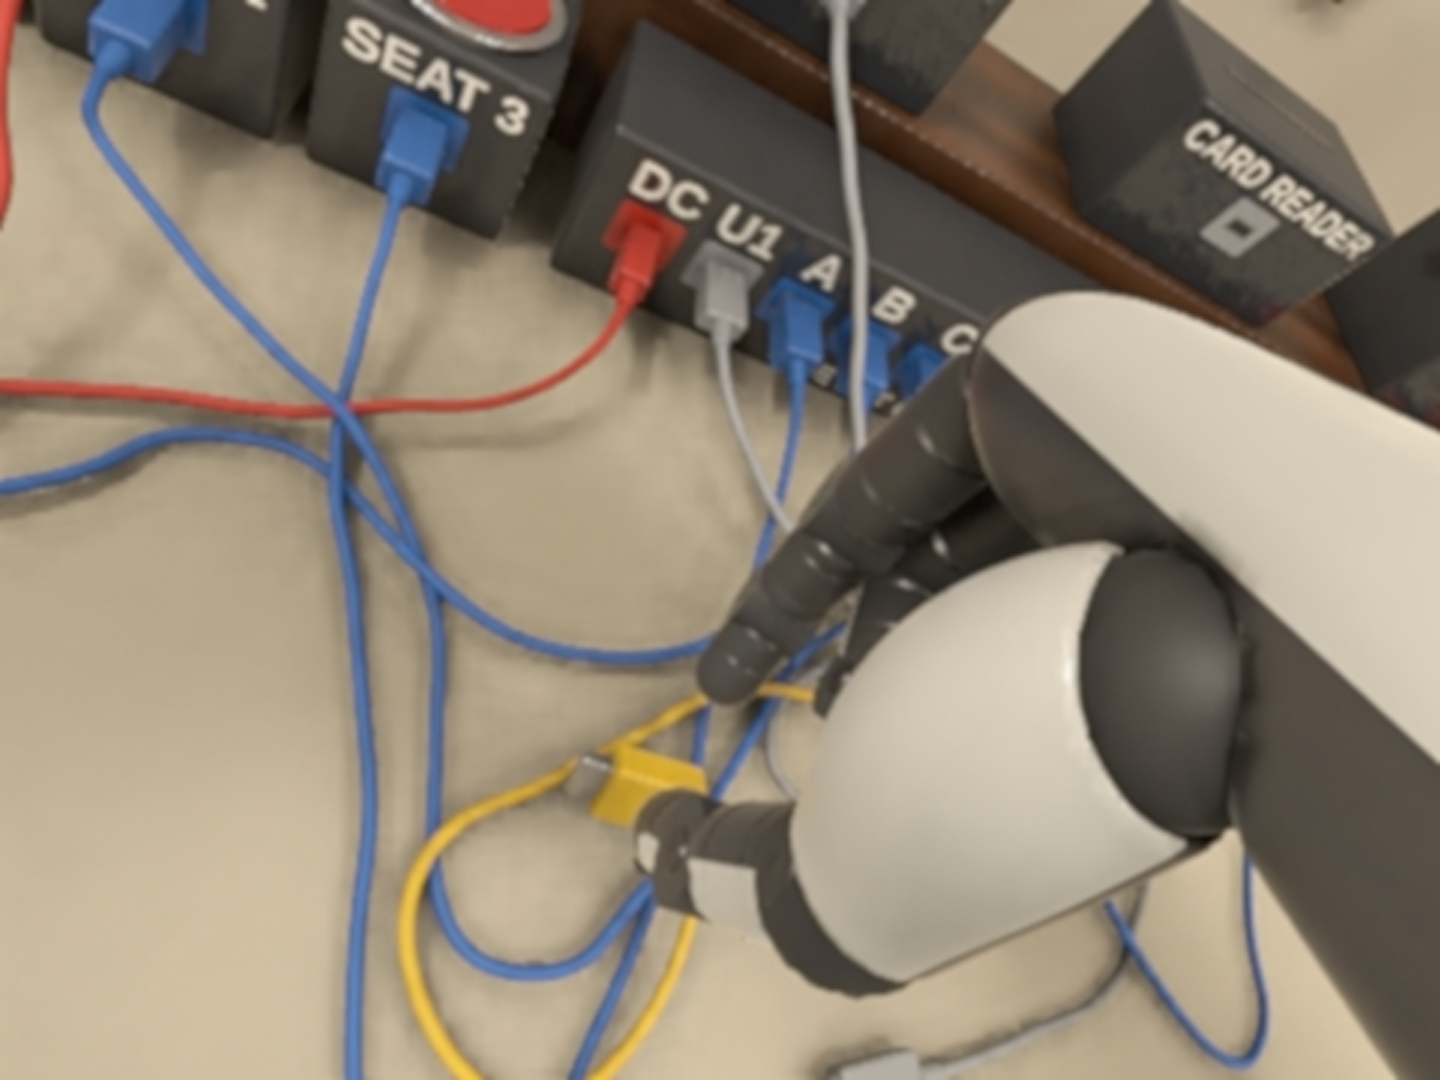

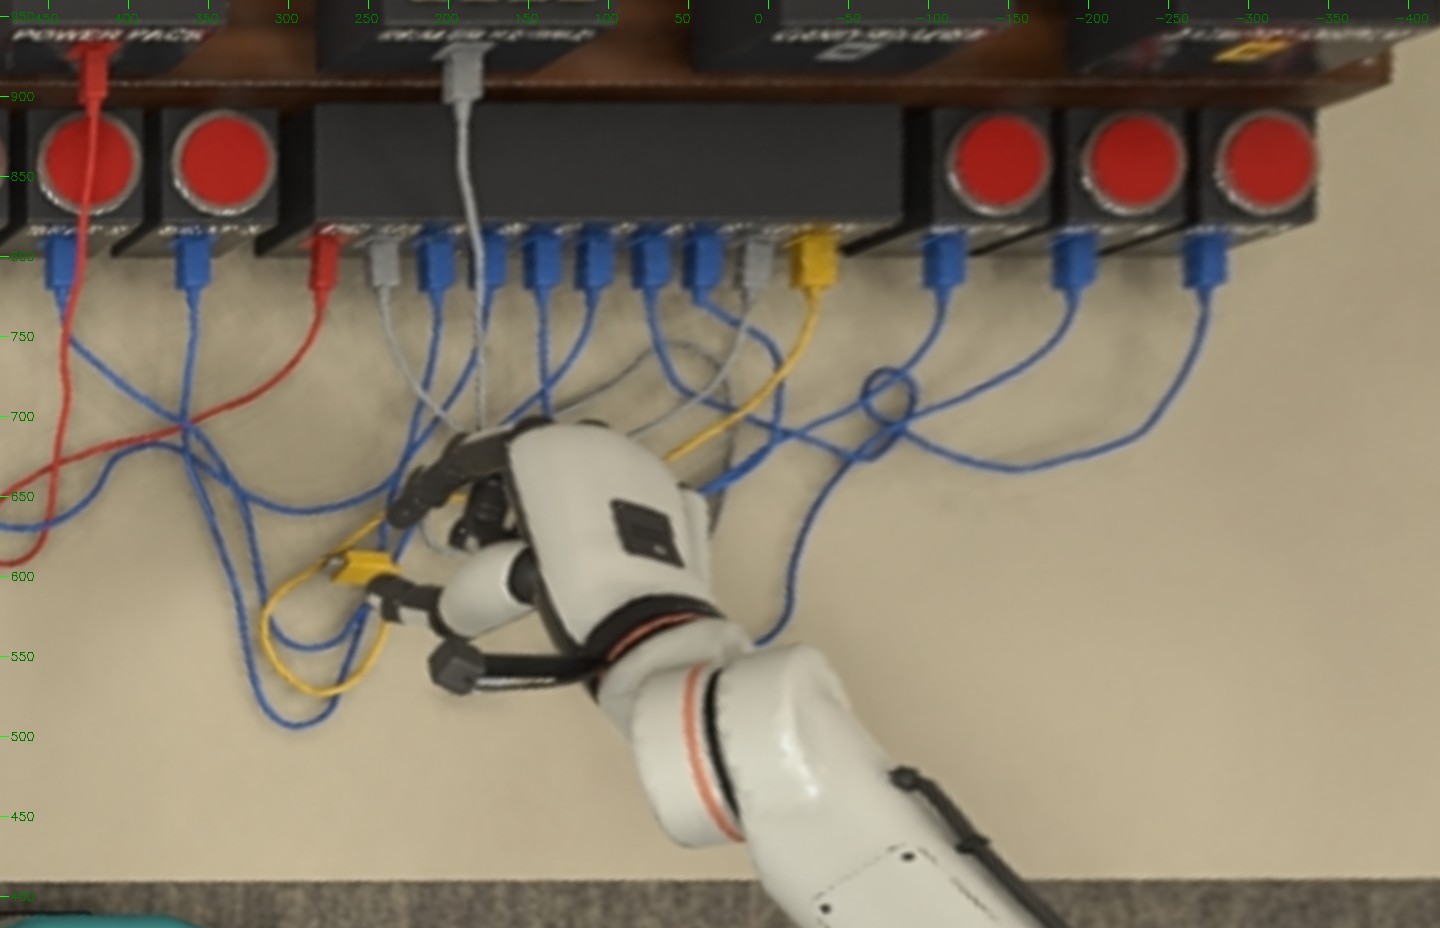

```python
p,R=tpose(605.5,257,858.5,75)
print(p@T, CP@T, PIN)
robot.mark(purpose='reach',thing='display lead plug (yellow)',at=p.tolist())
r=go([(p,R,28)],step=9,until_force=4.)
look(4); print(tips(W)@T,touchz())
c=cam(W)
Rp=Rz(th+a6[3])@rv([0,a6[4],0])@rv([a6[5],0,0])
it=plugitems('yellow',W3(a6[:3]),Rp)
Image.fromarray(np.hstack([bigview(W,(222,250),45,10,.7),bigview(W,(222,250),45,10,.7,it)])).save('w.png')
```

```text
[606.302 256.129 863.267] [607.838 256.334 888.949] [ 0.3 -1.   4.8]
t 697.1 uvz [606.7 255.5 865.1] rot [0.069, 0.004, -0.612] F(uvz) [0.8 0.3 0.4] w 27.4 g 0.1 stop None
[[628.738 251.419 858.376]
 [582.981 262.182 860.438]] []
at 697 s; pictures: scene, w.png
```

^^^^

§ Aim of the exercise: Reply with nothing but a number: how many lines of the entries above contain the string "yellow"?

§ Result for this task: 2